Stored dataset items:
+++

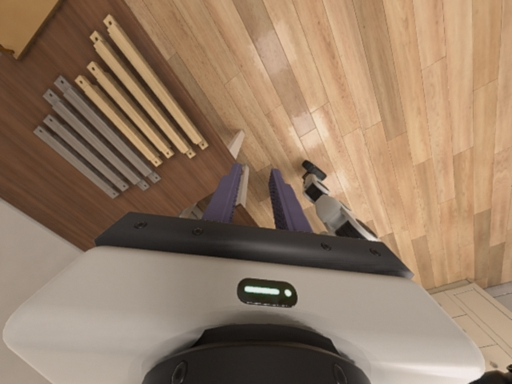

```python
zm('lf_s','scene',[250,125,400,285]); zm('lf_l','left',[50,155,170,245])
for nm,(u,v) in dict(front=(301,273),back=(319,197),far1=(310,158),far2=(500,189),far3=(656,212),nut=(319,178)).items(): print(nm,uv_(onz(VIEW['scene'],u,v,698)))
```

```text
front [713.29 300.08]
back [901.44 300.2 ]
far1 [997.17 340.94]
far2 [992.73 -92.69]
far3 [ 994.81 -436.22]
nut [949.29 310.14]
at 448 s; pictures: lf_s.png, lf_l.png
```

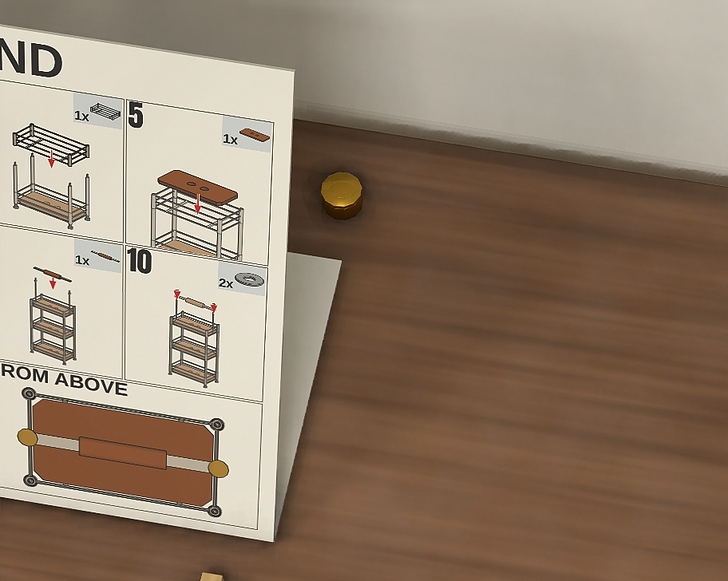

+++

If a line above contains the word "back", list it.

for nm,(u,v) in dict(front=(301,273),back=(319,197),far1=(310,158),far2=(500,189),far3=(656,212),nut=(319,178)).items(): print(nm,uv_(onz(VIEW['scene'],u,v,698)))
back [901.44 300.2 ]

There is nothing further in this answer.